User godspeed09 is the one who peeves me off the most. He can talk the talk. His profile says:
A group devoted in the research and practice of Telekinesis, with support from both philosophical and scientific studies. We seek to discover the untapped potential inside us for the betterment of the community and self. A lot of the things shown here are beyond what many have displayed in the past. Our technique on Telekinesis is a breakthrough from the conventional and our abilities are maximize for the greater that many have deem impossible in the past. We believe this will contribute to the new wave of science.”
It sounds good until you see the kind of videos he puts online. In general, he’s a big fan of “invisible” thread (a magician’s trick you can purchase on eBay). For something a little different, check out this one:
Then go to eBay and search for “folding dollar”. Yep, it’s there! godspeed09 is a clear and obvious trickster and yet he has presently clocked up 680 subscribers.
In spotting telekinesis hoaxes, look out for “constipated” facial gestures, magical hand fluttering, string pulling (pay careful attention to the behaviour of the object being pulled), “too good to be true” motion, use of static electricity or magnets, and misdirection. To be honest, what the practitioner does with his hands is the most common and obvious tell; if you see him doing the same motions that stage magicians do, then he’s almost certainly faking it.
Occasionally something comes your way that really challenges sceptical observation. Take a look at this. It has to be the most creepy psychokinesis demonstration I’ve ever seen. This is something called pyrokinesis (pyro as in fire):
I was gobsmacked the first time I saw this. I couldn’t figure out how it was done. Then somebody said “fibre optic laser.” I watched it all again and the pieces fell into place. Concealed down the man’s left sleeve is a fibre optic laser. My guess is it’s being voice-actived by that “eeeee” sound he makes. At this point I’m just making guesses, but with those guesses in mind, there are several obvious tells that quickly show themselves. He always positions his hand in a strange angle that keeps it out of harm’s way from the laser (and what do weird double-jointed finger twitches have to do with psychokinesis, anyway?). At 6:05 he uses crafty misdirection to make you think he is burning the paper with the finger-tip of his right hand. But if you look carefully at where he rests the paper, it’s in the precise position that allows the laser inside his left sleeve to burn through the underside of the paper. Busted! What would have really made this trick interesting is if one of the other guys present said “eeeeee” at the wrong moment!

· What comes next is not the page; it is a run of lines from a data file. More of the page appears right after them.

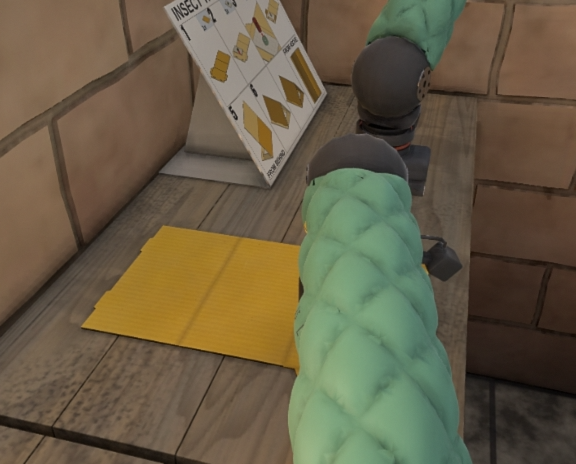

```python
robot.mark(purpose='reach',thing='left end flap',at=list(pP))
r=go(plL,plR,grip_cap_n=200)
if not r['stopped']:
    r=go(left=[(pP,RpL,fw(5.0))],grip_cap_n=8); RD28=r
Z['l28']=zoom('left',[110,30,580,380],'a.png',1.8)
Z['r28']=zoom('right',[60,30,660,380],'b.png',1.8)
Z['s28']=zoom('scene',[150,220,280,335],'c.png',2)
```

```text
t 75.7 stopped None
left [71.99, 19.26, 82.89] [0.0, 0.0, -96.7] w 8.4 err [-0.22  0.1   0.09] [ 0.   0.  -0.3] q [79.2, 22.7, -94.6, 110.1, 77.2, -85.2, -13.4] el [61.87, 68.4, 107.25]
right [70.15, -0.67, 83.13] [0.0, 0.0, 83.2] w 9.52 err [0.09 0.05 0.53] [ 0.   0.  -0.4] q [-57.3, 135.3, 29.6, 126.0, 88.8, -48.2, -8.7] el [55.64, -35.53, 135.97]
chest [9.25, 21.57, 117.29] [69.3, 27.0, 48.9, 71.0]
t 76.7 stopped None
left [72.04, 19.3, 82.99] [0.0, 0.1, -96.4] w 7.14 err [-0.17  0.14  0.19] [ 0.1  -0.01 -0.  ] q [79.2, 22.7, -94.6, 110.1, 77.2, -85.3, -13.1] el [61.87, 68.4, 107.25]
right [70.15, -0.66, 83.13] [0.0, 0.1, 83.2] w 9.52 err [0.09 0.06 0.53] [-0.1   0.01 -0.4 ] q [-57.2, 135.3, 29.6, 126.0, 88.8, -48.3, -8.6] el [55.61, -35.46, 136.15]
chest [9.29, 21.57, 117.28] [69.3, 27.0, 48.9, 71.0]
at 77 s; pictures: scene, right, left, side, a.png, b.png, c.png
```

People who believe in paranormal phenomena (and I’m one of them) would do well to remember that scepticism is a useful tool for avoiding self-delusion. I think scepticism gets a bad name because some sceptics use it to debunk genuine mysteries without proper investigation. These kind of people occasionally comment on my personal telekinesis videos with explanations like “It’s air currents,” or “It’s body heat.” The sceptic needs to remember that if he wants to hold on to a conventional explanation, he ought to test the convential explanation, rather than simply accepting it by default because it suits his materialist belief system. On the other hand, those who are more open to the unexplained need to get a much firmer grip on critical thinking, or else they will be prey to every psychic charlatan out there.